Budget watchdogs say the tobacco money is part of the reason Wisconsin is on track to spend more than it’s raising in taxes. “With a closing balance of just $5 million net (in mid-2001), it is fair to say the proposed budget is balanced with tobacco dollars,” writes Todd Berry, president of the Wisconsin Taxpayers Alliance in a recent analysis.

He notes that state general purpose revenue (GPR) spending is proposed to grow 9.7 percent during the coming budget cycle — July 1, 1999 to June 30, 2001 — while GPR taxes would rise just 4.7 percent.

Democratic Attorney General James Doyle, whose office helped obtain the settlement, countered Thompson’s proposal by saying the state would lose a “once-in-a-lifetime opportunity if the money went into the general revenue stream.

“If we let it get into the revenue stream of the state, we’ll never get it back,” Doyle said in March before a state Senate committee.

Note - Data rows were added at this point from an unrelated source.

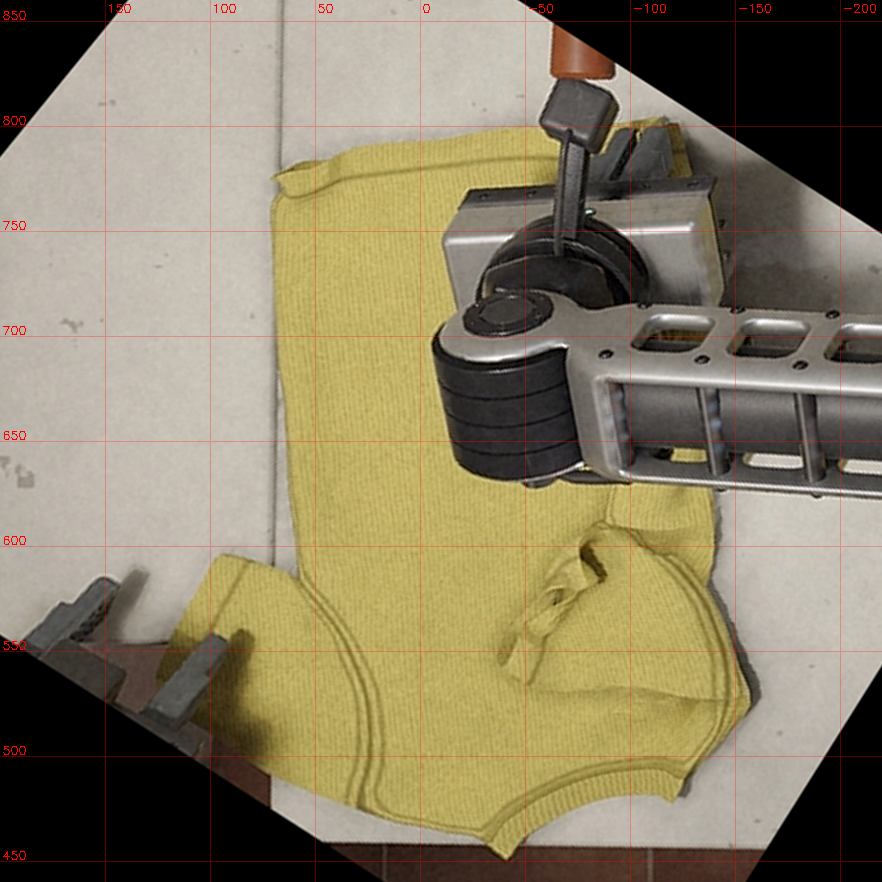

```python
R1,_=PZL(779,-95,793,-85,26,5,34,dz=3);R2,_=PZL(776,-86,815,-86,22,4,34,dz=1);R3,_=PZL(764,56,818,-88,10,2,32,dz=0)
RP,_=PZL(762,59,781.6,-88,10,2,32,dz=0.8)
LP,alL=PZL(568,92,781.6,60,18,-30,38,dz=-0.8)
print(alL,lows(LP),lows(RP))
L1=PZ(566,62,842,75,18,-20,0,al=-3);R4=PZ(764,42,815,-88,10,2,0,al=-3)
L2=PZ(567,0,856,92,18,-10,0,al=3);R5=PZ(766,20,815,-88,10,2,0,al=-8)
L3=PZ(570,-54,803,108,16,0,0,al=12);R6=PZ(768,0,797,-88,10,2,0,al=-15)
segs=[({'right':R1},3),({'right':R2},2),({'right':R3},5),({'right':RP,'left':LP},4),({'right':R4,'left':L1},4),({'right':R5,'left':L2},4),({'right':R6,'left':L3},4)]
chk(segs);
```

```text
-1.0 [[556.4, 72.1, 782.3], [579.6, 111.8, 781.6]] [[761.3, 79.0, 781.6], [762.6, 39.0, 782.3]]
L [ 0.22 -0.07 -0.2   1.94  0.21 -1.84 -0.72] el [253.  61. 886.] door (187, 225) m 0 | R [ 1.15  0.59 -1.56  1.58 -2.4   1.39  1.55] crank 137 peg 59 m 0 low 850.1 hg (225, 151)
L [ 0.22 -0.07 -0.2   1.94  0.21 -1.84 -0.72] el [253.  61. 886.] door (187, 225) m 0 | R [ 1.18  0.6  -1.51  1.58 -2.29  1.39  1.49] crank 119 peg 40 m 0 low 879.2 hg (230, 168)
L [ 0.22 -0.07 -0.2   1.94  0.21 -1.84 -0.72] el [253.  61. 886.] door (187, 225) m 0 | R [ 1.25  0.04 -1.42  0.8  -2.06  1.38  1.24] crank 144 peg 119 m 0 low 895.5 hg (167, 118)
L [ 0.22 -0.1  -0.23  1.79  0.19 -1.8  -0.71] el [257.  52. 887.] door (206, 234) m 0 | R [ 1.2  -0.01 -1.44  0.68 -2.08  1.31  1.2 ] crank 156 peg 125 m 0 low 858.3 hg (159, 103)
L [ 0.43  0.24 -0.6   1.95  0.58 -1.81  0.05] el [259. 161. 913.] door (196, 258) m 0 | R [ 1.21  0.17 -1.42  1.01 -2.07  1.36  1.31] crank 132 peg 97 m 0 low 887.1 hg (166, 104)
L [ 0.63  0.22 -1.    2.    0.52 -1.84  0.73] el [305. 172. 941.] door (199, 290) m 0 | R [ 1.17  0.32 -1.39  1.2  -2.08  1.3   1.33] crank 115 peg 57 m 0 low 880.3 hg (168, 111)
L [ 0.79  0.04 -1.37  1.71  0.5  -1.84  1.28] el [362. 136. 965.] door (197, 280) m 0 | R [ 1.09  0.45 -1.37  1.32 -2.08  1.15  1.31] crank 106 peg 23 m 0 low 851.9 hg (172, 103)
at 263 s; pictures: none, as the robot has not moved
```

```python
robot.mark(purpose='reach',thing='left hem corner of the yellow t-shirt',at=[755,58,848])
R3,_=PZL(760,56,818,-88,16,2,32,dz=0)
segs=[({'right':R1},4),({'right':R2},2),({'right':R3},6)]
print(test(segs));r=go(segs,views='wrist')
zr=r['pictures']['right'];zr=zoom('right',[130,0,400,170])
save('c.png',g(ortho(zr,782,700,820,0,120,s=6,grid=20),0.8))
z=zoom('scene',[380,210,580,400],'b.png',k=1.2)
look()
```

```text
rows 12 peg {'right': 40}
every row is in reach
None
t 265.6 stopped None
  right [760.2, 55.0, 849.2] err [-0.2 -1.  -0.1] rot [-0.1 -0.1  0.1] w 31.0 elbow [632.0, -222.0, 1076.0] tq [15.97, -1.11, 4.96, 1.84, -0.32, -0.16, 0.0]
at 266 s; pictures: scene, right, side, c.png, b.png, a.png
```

Doyle, who may run for governor in 2002 if Thompson leaves office as expected, said the focus should be on smoking-related programs. He wants to set aside up to $65 million annually to refund taxpayers for Medicaid costs. He would put the rest in a trust to help combat smoking.

Legislative Democrats are using a variation on that theme in mobilizing behind a bill that is attracting significant bipartisan support.

Leading the effort is freshman Democratic state Sen. Judith Robson, a former geriatric nurse.

Robson announced late last week that 48 groups — including the American Cancer Society, the State Medical Society and politically influential unions were backing the bill. With 52 lawmakers also behind it — 37 in the 99-member Assembly, and 15 in the 33-member state Senate she claimed momentum is building.

Democrats hold a narrow majority in the state Senate. Republicans hold the edge in the Assembly. But the debate is crossing party lines.

Backers of the Robson bill include some key Republicans who sit on the Legislature’s powerful budget review committee, the Joint Finance Committee. The Assembly lead sponsor is Republican state Rep. Frank Urban, a retired physician.

Under the Robson-Urban bill, $50 million a year would be put into a segregated fund for a competitive grant program. An 18-member independent board (including elected officials, students, representatives of anti-smoking groups and health professionals) would develop and administer the grant program.

Grants would go to a wide range of projects including school-based smoking prevention programs, scientific research on tobacco-related cancer prevents and media campaigns to promote tobacco use prevention and cessation.

One conservative Republican, Rep. Glenn Grothman, questions how so much money can be spent on anti-smoking programs. He notes that statewide campaigns for governor and U.S. senator in Wisconsin usually cost no more than $6 million and wonders just how saturated the airwaves could be with a message that he says most people already understand.

Assembly Speaker Scott Jensen, R-Waukesha, another potential candidate for governor in 2002, wants to expand Thompson’s s tax cuts and pay for more property tax relief, too. So he’s trying to hold the line behind Thompson’s use of the tobacco money.

Jensen spokesman Steve Baas said the “first priority has to be taxpayer relief.

“We realize this money is going to be coming in for a long time,” he said, suggesting taking care of taxpayers now, long-term health programs later.

The first test of how the debate may come out will be in the Joint Finance Committee, which is in the midst of making changes to Thompson’s budget plan. The two co-chairman of the 16-member panel are at odds.

State Sen. Brian Burke, a Milwaukee Democrat, supports the Robson-Urban bill, and state Rep. John Gard, a Peshtigo Republican, backs Jensen and Thompson.